So, you want to start your own podcast, but every time you think about it those little voices in your head
join in a deafening symphony of “SERIOUSLY? WHO WOULD EVER WANT TO LISTEN TO YOU????”

Know that you are not alone.

Fear of failure is not only common but pervasive, rearing its pesky head whenever we entertain cutting a
different path for ourselves, trying a new adventure, or dipping a toe out of our comfort zone.
And while that doesn’t mean you should listen to those voices …you might want to figure out where
they come from.

There is no such thing as Fearlessness

Let us be perfectly clear: fearlessness is a fallacy. It simply does not exist. In the first place, without fear
we would not have survived as a species (think lion and tiger buffet). Fear is a natural, organic, human
emotion that we all face from time to time, one that is impossible (and unwise) to completely eradicate.
It alerts us to immediate threats and tells us to get out of harm’s way—before our logical brains even
have a chance to think about it (imagine if you stopped to weigh options as a car careened in your
direction).

But that knee-jerk, fight-or-flight fear response isn’t the only one we have.

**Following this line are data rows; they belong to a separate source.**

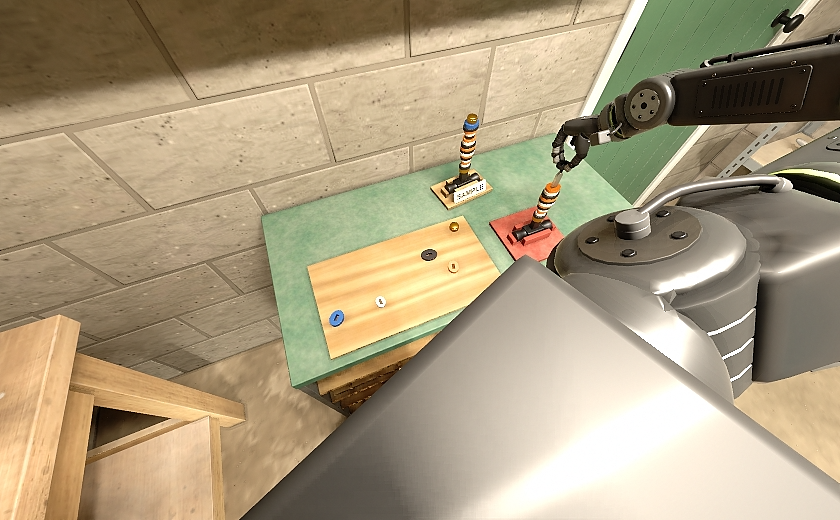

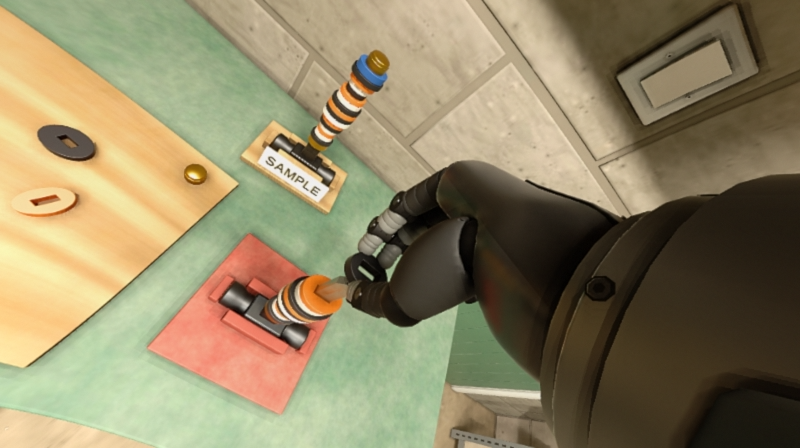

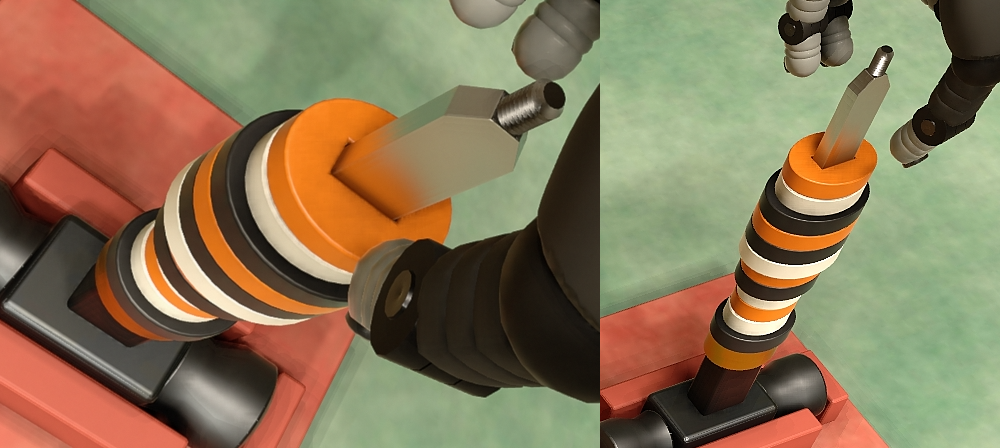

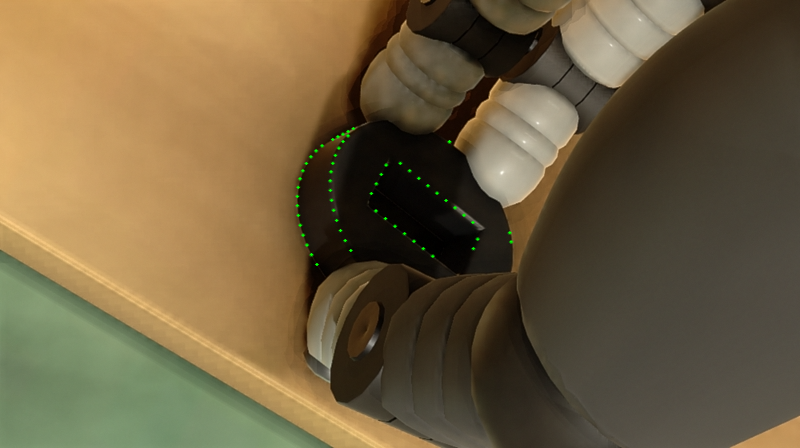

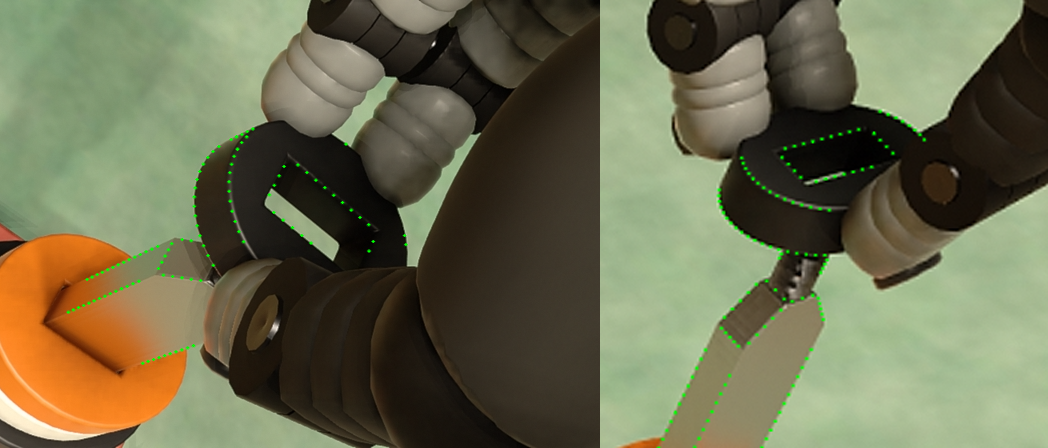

As humans have evolved, so has our relationship with fear. While we rarely face tigers, we experience a
host of other uncomfortable feelings, worries, concerns and anxieties, nagging ruminations that live
under our skin and bubble up regularly. The fear of failure is among those, triggered when we
contemplate branching out into a new chapter of life, a new relationship, applying for a job, eating
sushi, or… starting a podcast.

But the fear of failure, like most fear-based thoughts, is a function of how you approach the broader
notion of fear. And that is determined by your unique life experience.

Your Fear Journey

We each cultivate our own unique relationship with fear over our lifetimes based on first family
dynamics and our special cocktail of life experiences, events, and relationships.

For example, while some of us may cringe at the idea of singing in front of people, it’s a breeze for
others—maybe because they grew up singing in front of family members. But those same people may
completely freeze at the thought of entering the grocery store because of a traumatic experience they
endured as a child. So, while fear means different things to each of us, it represents a treasure trove of
information that can help us better understand what makes us tick…and what needs attention.

That means that those deeply rooted, fear-based thought patterns that whisper you can’t, you’re not
good enough, you’re going to blow it are precisely the thoughts that warrant further exploration. Once
you can shine a light on them, understand, and accept them, you can reframe them.

Unlike feelings, thoughts are choices we make. And we can choose differently, in ways that serve us
better.

This is not my idea.

Neuroscientists call it neuroplasticity—the capacity of the brain’s neurons and neural networks to
change its connections in response to new information.

Put another way, we can shift our brain’s circuitry by learning new skills, having new experiences, even
by thinking about things differently.

Failure as a Bridge to Success
Like fear, failure means different things to different people. For some it may be attached to losing
money, while for others it may mean public humiliation or rejection. But regardless of how you define
failure, you have the power to redefine it by changing your thought patterns around it.

  • According to Amazon founder Jeff Bezos, “Failure is not optional. It comes part and parcel with

    invention.”

  • Two-time gold medalist Mia Hamm says, “Failure happens all the time. It happens every day in

    practice. What makes you better is how you react to it.”

  • The late Sir Ken Robinson, a celebrated British author, argued, “If you’re not prepared to be

    wrong, you’ll never come up with anything original.

They are not alone. A 2018 Ernst & Young survey of 1,400 Gen Zers revealed that 80% believe failure at
work can boost innovation. And a recent study conducted by Northwestern University’s Kellogg School
of Management showed that early career failures led to greater successes later.

Practice Makes Possible

I am not suggesting that this is an easy process. Learning any new skill takes time, commitment, and
practice. But like riding a bike, learning a new language, or eating yellow tail …it starts with changing
your inner dialogue and leaning into the things that make you uncomfortable. Because that’s where big
change can happen.

What do you say? Maybe it’s time to get busy failing.